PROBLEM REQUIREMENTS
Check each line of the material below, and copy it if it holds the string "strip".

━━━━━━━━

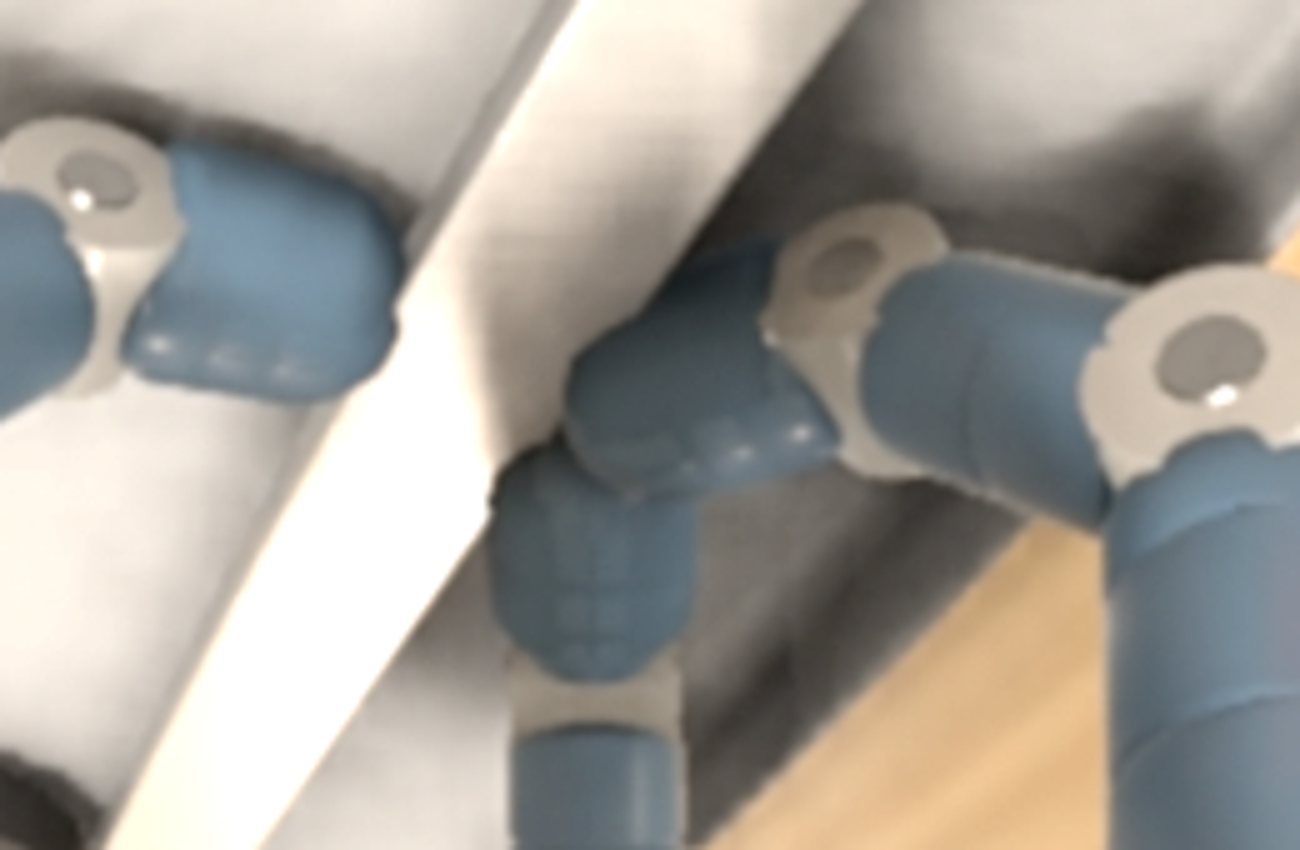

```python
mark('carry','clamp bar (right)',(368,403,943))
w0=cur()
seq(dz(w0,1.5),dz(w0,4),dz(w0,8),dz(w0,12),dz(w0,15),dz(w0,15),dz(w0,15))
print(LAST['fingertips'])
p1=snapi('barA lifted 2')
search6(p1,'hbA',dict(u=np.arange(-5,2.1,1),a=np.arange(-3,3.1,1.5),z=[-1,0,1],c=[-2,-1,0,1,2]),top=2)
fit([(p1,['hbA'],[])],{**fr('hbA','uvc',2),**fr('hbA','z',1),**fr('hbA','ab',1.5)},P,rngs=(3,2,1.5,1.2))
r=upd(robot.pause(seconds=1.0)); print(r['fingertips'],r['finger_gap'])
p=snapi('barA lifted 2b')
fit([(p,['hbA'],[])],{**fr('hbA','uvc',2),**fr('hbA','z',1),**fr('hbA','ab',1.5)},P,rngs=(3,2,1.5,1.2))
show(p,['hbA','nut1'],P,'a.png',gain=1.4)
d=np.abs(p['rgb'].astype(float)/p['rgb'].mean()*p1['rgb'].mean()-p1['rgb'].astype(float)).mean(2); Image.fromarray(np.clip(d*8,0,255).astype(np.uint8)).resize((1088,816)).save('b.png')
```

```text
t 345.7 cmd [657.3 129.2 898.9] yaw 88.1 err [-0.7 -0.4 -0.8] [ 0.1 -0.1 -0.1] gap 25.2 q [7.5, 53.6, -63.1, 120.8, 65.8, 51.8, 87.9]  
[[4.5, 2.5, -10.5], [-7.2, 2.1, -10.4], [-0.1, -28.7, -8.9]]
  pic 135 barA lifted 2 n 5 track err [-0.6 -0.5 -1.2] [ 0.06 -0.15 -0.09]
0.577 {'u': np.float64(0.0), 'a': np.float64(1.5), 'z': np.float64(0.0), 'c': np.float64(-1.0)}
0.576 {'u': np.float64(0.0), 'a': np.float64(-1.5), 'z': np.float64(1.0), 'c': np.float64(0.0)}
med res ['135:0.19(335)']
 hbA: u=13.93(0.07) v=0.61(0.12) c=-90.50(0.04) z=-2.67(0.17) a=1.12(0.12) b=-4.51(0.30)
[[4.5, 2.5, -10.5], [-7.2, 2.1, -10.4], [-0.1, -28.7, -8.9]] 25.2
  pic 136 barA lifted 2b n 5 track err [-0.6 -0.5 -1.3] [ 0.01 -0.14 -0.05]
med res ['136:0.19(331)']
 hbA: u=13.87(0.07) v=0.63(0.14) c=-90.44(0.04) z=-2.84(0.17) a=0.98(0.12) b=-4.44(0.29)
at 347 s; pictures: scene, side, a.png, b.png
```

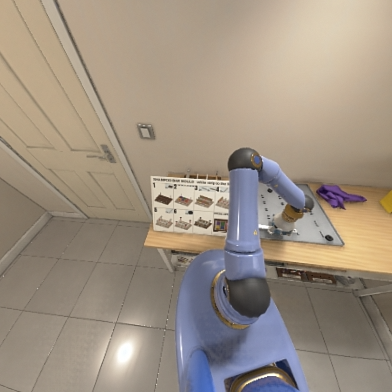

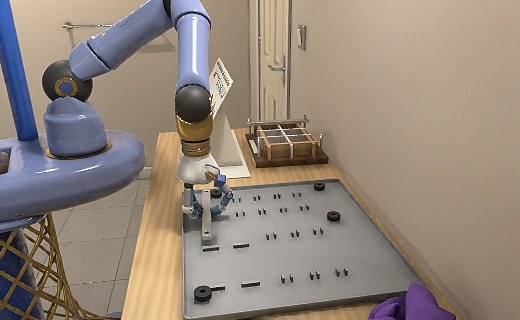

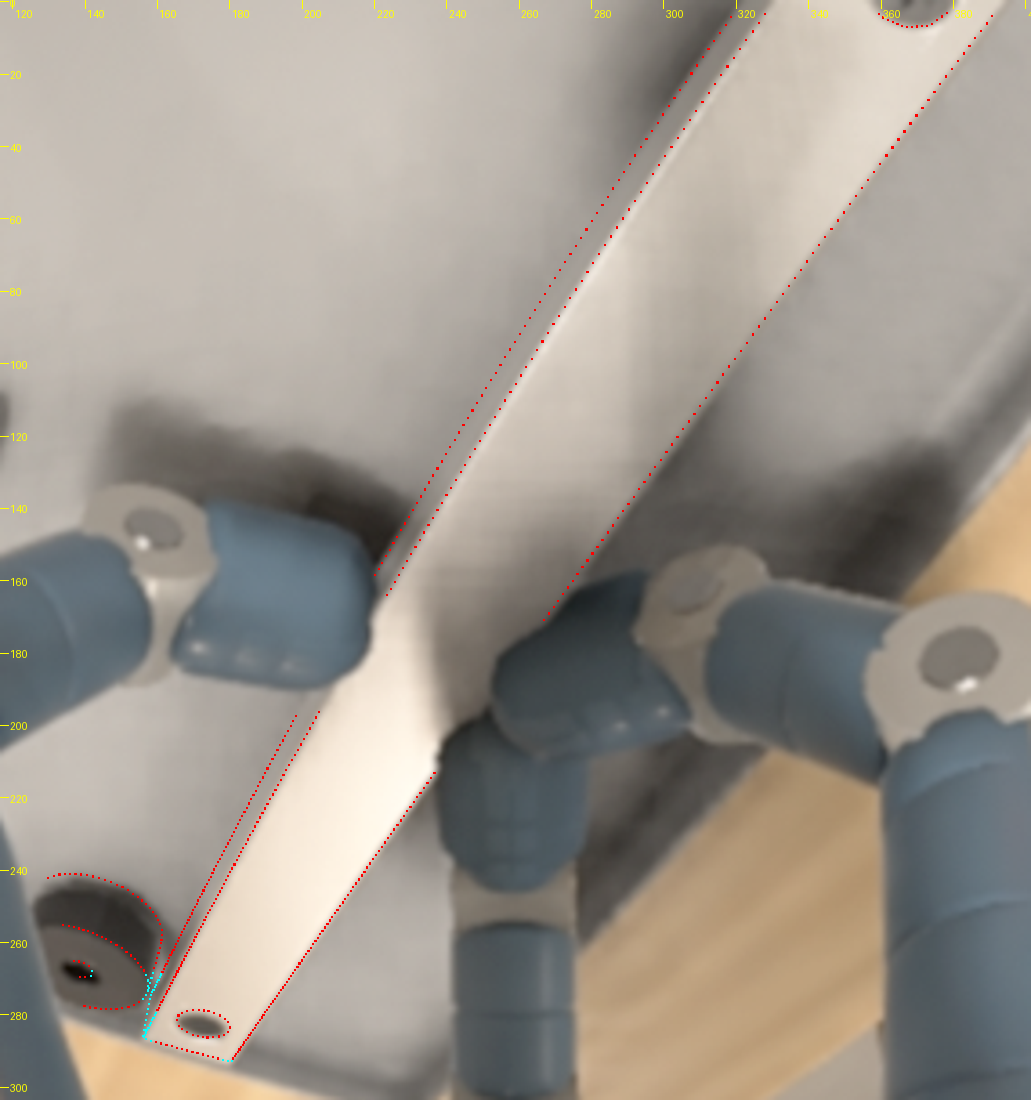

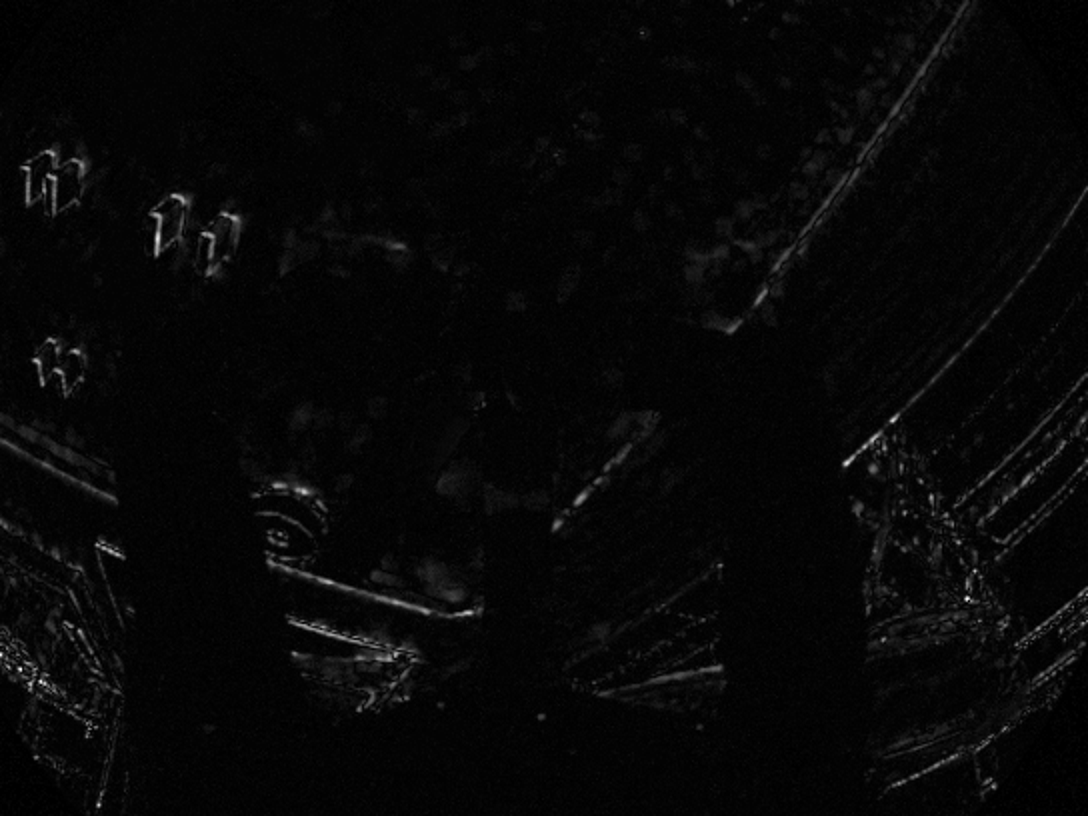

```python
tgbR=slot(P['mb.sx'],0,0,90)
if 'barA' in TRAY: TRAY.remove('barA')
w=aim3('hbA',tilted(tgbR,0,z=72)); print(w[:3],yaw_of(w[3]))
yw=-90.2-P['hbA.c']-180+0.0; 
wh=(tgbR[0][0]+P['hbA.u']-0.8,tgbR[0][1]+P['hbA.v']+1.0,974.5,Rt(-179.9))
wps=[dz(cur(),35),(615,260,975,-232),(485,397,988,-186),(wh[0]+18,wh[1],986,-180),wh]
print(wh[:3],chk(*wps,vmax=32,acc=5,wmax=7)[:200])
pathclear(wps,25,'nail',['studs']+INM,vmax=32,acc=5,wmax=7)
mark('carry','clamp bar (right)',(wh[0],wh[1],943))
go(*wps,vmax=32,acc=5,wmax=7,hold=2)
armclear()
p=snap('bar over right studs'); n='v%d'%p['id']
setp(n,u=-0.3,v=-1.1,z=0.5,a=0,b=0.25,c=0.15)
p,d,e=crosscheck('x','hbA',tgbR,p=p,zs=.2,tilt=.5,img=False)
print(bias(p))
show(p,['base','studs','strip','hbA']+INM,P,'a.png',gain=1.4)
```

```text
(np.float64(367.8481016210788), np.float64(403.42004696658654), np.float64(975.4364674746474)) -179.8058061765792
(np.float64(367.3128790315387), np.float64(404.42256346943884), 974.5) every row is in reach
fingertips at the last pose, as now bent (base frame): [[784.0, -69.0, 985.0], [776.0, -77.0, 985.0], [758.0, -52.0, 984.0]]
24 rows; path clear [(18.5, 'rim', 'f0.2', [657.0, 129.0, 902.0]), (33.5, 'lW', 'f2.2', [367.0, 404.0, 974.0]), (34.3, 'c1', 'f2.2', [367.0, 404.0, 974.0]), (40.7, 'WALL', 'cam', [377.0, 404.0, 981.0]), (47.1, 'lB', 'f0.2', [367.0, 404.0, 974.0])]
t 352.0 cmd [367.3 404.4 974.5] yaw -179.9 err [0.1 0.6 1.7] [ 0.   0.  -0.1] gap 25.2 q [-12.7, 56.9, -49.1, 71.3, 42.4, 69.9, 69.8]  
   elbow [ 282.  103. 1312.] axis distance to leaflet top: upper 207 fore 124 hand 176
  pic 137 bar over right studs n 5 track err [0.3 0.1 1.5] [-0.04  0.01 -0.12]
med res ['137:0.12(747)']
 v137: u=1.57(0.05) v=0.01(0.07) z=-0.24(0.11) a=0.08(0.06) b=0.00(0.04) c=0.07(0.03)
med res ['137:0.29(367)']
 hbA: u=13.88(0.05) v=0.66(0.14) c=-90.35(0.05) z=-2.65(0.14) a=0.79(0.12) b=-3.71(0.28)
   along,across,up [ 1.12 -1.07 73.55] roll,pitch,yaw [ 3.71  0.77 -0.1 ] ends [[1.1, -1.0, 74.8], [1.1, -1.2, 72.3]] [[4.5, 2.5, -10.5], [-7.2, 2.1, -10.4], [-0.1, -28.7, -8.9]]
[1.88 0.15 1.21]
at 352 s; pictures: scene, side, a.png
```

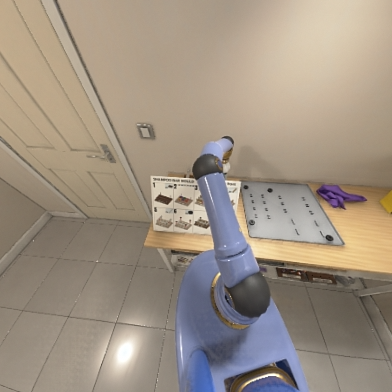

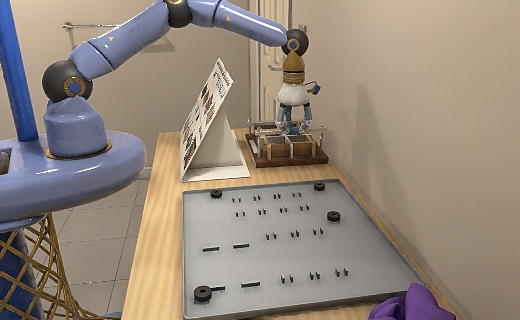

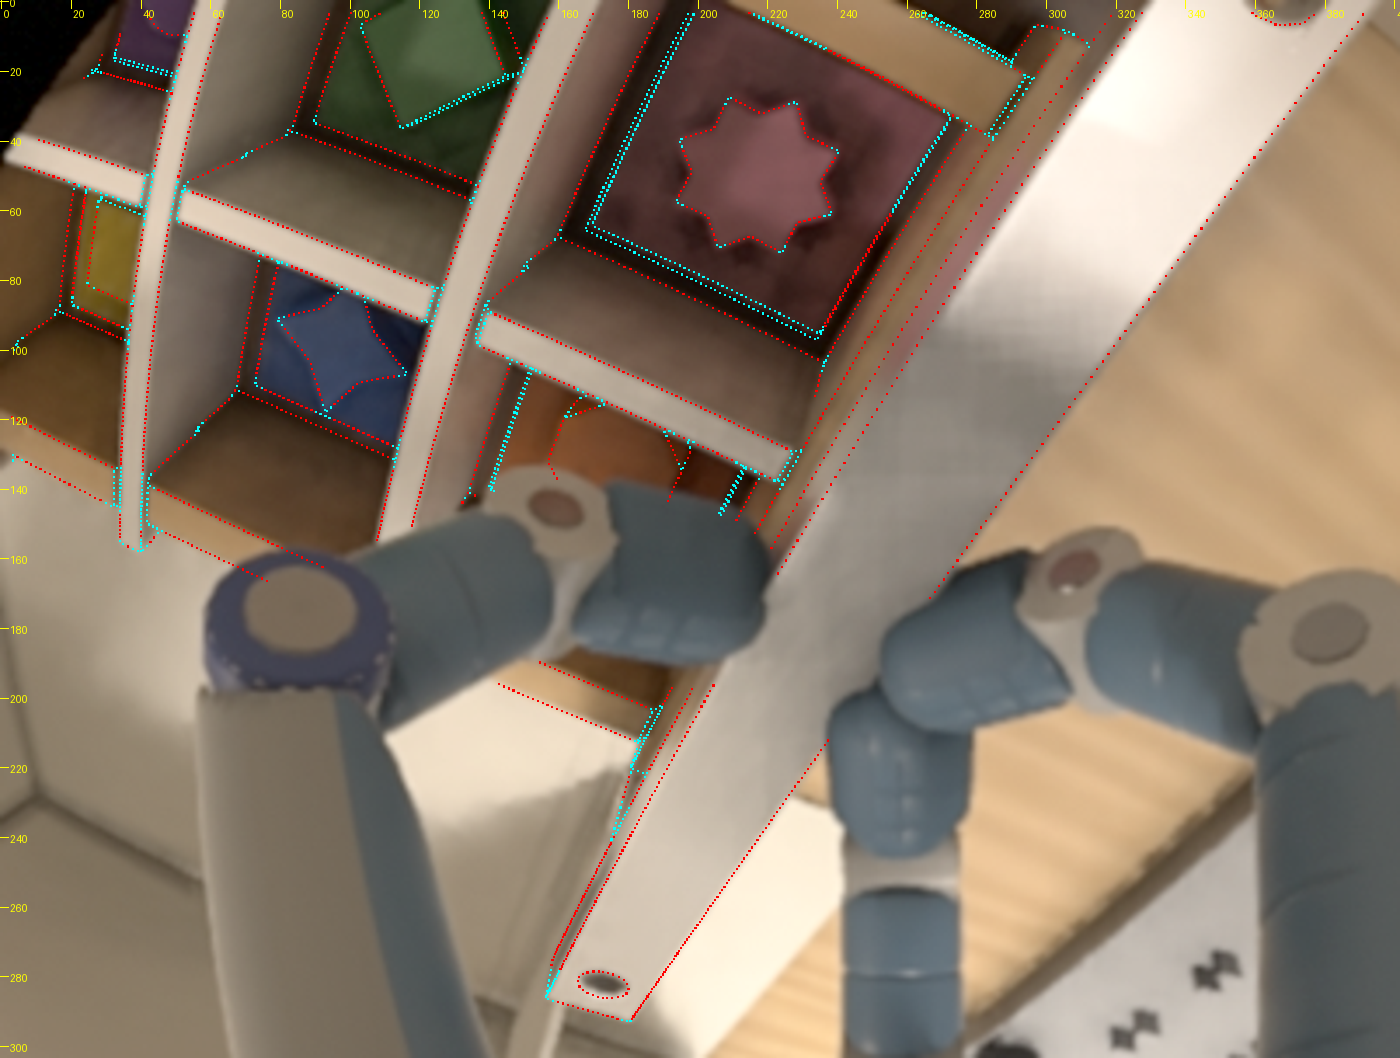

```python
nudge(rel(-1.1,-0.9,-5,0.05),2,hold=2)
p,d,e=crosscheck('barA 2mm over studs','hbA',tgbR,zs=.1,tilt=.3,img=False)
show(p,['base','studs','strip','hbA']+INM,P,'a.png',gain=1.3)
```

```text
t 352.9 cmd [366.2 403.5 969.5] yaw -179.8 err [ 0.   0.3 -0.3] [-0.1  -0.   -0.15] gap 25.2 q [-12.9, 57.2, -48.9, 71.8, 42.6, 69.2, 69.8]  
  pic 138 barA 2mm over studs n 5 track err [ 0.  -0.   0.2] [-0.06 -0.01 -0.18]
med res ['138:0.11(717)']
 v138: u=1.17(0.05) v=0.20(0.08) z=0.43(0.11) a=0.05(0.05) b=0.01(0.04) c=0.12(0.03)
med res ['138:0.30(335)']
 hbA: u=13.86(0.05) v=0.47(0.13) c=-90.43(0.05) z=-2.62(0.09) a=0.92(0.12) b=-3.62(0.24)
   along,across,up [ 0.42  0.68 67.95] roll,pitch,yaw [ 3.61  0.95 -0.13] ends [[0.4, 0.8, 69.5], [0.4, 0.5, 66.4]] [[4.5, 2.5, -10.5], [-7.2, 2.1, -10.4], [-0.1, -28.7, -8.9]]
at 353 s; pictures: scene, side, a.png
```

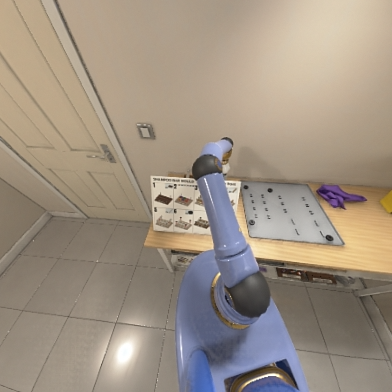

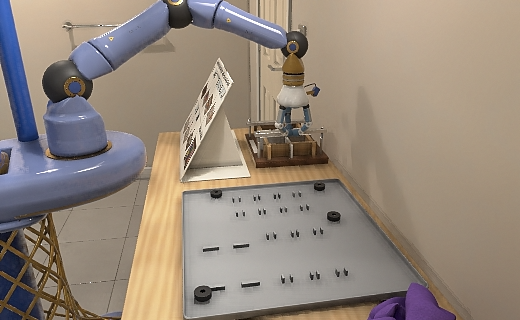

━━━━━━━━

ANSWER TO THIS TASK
show(p,['base','studs','strip','hbA']+INM,P,'a.png',gain=1.4)
show(p,['base','studs','strip','hbA']+INM,P,'a.png',gain=1.3)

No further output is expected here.